Криворотов редко злился и, если он кричал, значит было из-за чего.
— Я не помню. Правда. Скажи, что я сделал.
— Ты Инсту свою давно видел, урод?
— Да, я ей особо не пользуюсь. Зато твою смотрю регулярно.
— Слышь, Горелов, если хочешь жить, грохни всё и позвони ей. Раз ты жив, значит он ничего не знает. Моли её, чтоб не узнал. Я не скажу, но кто-нибудь потом обязательно растреплет. Готовь вменяемую легенду. Жесть. Просто жесть. Надо же такую подставу устроить.
Трясущимися руками я открыл Инсту.
Но ещё до того, как подгрузились все картинки, я уже знал, что там. Вспомнил.
Неожиданно и очень ясно.
Те самые фотки, над которыми я всё утро ржал. Из шашлычной, где мы все втроём в умат держим местных девок на коленках, на руках, пьём с ними шампанское на брудершафт и зажигаем в отвязных танцах.
Только Трифонов потом до утра на улице под навесом просидел с двумя возрастными байкерами. И сколько я к ним не подходил, они без конца про мотики говорили.
Но его фоток с байкерами у меня не было, а с девками на плечах — полно.
— А тебе что ещё надо? — вместо приветов выдала Зоя.
— Просто, — я давно не слышал её голос, но сейчас он был какой-то другой: тихий и прерывистый, словно она задыхалась. — Хотел сказать, что всё, что ты подумала, это не правда. Не было ничего. Не знаю, зачем эти фотки кинул. Просто смешные.
— Это он тебе сказал позвонить?
— Нет. Он ушел.
— Правильно пусть идет. Не скоро ещё вернется. Я его далеко послала.

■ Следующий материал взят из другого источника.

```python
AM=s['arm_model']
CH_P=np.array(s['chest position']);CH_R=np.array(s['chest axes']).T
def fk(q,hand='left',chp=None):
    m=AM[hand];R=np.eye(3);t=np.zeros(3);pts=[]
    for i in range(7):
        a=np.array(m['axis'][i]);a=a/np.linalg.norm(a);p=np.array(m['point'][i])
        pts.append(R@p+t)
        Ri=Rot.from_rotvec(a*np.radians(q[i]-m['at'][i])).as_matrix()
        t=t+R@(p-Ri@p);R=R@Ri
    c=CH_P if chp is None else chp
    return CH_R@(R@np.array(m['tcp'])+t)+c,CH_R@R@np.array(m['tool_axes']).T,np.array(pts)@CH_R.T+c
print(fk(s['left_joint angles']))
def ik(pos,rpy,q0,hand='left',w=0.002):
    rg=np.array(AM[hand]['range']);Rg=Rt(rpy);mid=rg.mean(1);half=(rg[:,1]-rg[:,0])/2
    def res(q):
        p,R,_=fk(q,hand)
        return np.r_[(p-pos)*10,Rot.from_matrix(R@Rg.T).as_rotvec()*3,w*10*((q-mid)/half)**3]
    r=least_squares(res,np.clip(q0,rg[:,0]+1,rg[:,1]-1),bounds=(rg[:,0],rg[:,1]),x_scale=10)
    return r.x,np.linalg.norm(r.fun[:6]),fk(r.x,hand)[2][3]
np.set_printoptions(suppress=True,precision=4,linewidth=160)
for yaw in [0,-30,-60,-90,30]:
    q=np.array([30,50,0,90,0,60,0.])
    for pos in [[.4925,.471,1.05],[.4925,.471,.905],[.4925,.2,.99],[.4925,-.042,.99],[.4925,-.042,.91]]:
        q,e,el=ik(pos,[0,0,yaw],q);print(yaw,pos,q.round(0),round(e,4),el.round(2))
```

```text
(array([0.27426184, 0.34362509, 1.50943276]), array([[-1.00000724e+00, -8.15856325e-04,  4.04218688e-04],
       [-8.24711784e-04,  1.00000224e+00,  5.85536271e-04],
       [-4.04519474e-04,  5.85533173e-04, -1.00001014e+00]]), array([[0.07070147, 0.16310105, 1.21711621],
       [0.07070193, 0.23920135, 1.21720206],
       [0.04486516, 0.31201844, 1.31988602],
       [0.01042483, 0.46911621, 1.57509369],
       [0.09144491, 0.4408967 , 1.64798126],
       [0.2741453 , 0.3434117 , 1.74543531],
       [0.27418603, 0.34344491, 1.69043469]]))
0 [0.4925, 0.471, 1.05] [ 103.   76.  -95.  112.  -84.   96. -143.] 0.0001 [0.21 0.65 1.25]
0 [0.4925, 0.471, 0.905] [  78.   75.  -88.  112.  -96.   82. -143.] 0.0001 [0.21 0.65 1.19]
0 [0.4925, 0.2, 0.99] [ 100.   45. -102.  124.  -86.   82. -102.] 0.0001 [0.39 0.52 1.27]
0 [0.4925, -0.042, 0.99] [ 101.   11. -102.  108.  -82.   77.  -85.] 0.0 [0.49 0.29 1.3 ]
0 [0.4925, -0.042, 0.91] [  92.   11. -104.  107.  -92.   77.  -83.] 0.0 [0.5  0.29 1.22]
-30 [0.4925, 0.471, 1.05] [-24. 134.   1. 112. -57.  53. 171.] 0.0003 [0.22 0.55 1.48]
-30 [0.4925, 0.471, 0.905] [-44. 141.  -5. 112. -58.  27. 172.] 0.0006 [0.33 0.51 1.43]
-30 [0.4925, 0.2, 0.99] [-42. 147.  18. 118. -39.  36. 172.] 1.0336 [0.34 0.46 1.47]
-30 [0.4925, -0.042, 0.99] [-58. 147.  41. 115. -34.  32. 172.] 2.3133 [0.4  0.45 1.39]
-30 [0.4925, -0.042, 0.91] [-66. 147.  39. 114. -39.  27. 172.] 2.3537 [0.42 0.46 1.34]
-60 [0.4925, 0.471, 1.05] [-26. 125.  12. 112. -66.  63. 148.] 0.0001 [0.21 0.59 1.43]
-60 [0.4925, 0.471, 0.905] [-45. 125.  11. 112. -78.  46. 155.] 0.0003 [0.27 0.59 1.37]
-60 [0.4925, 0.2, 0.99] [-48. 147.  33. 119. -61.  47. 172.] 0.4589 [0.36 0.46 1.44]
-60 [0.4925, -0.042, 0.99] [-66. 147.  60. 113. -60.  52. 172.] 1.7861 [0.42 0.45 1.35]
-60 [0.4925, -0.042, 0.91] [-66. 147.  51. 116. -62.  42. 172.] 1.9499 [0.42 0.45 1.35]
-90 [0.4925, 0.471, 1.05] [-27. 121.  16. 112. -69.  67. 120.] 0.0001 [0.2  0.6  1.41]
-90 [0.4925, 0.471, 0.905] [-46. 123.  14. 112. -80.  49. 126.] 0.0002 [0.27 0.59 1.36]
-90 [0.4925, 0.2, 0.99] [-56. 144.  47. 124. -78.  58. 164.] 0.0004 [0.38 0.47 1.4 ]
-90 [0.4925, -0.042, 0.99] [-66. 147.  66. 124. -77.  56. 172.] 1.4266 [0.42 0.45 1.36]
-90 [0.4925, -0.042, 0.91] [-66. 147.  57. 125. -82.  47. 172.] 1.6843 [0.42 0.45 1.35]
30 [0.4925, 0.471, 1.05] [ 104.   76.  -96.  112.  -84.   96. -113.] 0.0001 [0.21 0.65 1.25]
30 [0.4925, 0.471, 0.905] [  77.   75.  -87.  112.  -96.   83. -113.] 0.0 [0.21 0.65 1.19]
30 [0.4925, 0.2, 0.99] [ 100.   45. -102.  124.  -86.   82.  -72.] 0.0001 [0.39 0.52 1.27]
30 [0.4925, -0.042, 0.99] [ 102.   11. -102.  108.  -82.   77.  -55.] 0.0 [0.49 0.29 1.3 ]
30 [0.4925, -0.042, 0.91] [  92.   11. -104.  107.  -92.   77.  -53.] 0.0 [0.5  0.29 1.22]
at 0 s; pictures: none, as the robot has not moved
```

— Зой, ну ты что? Тифона не знаешь, что ли? Он всю ночь с байкерами общался.
— Я это отлично разглядела.
— Нет, честно, просто момент такой был, но на самом деле…
— Никита, — она сделала паузу. — Ты меня за идиотку держишь?
— Нет, конечно.
— У него много недостатков, но такого, если честно, я не ожидала. Мы же одна команда!
— Зой, ну, серьёзно, это я дурак. Клянусь, чем угодно, что Тиф тут не при чём. Что мне сделать, чтобы ты поверила?
— Поверить не поверю, но если хочешь, чтобы он не знал про фотки, как можно дольше, иди и задержи его.